In Comparative Example 5, the resistivity was within the specified range, but the amount of styrene acrylic added was small, so the hygroscopicity was not improved and fogging occurred in an HH environment. In Comparative Example 6, the resistance was within the specified range, but since the amount of styrene acrylic added was large, charging was increased and scattering occurred.

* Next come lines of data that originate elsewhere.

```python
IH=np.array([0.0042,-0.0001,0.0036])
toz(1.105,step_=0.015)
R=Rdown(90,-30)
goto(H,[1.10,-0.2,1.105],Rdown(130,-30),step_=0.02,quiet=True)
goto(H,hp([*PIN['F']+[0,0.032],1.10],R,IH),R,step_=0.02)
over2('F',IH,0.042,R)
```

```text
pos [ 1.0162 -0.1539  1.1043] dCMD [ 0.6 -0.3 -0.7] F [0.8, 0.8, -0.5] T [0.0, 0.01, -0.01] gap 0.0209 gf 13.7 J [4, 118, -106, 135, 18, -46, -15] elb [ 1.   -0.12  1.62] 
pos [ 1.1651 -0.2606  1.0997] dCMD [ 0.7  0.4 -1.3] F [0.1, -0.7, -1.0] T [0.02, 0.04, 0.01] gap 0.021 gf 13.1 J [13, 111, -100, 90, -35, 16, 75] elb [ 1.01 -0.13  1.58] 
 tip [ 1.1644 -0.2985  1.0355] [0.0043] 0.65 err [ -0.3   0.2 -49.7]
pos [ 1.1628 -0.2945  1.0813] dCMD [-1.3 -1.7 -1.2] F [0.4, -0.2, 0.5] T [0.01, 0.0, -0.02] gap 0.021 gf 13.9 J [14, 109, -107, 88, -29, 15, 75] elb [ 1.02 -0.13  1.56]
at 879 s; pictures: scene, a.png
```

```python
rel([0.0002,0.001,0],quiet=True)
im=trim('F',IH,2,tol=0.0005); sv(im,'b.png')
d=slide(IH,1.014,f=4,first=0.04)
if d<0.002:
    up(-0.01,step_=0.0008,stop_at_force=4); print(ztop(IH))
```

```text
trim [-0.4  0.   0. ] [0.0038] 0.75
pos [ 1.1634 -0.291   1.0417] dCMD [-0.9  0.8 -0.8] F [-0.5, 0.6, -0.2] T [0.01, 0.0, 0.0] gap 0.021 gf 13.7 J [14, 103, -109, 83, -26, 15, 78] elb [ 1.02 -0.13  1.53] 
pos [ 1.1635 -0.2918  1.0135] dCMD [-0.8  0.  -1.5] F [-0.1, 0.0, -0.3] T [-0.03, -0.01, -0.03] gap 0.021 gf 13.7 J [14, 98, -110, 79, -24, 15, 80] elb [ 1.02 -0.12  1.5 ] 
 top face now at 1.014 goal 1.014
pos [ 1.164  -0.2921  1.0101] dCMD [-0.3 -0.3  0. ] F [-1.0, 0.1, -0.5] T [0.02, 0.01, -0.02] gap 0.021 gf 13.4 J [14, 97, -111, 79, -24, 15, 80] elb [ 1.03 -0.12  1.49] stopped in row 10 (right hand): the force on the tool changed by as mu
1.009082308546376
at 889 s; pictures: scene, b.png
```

DESCRIPTION OF SYMBOLS 100 Image forming apparatus 114 Developing apparatus

Claims

In a full-color toner set including cyan toner, magenta toner, and yellow toner, each of these color toners includes a binder resin, a colorant, a charge control agent, a release agent, and a release agent dispersion aid.
The binder resin of each color toner is a polyester resin,
The release agent dispersing aid of the toner of each color is a styrene acrylic copolymer resin containing at least one of α-methylstyrene or a styrene structure, and is 7 to 14 weights with respect to 100 parts by weight of the polyester resin. Part of
A full-color toner set, wherein the sum of the resistivity of each color toner is 410 × 10 9 to 510 × 10 9 (Ω · cm).
A full-color developer set, wherein the toner of each color of the full-color toner set according to claim 1 is mixed with a ferrite carrier coated with a resin.
An electrostatic latent image corresponding to each color of cyan, magenta, and yellow is formed on the photoreceptor, and the electrostatic latent image is visualized with toner of a corresponding color of cyan, magenta, and yellow, and obtained. An image forming method in which a toner image of each color is transferred onto a transfer medium, and then the toner image of each color is fixed using a fixing device.
An image forming method using the full color toner set according to claim 1 or the full color developer set according to claim 2.
An electrostatic latent image corresponding to each color of cyan, magenta, and yellow is formed on the photoreceptor, and the electrostatic latent image is visualized with toner of a corresponding color of cyan, magenta, and yellow, and obtained. An image forming apparatus for fixing a toner image of each color using a fixing device after transferring the toner image of each color on a transfer medium,
An image forming apparatus using the full color toner set according to claim 1 or the full color developer set according to claim 2.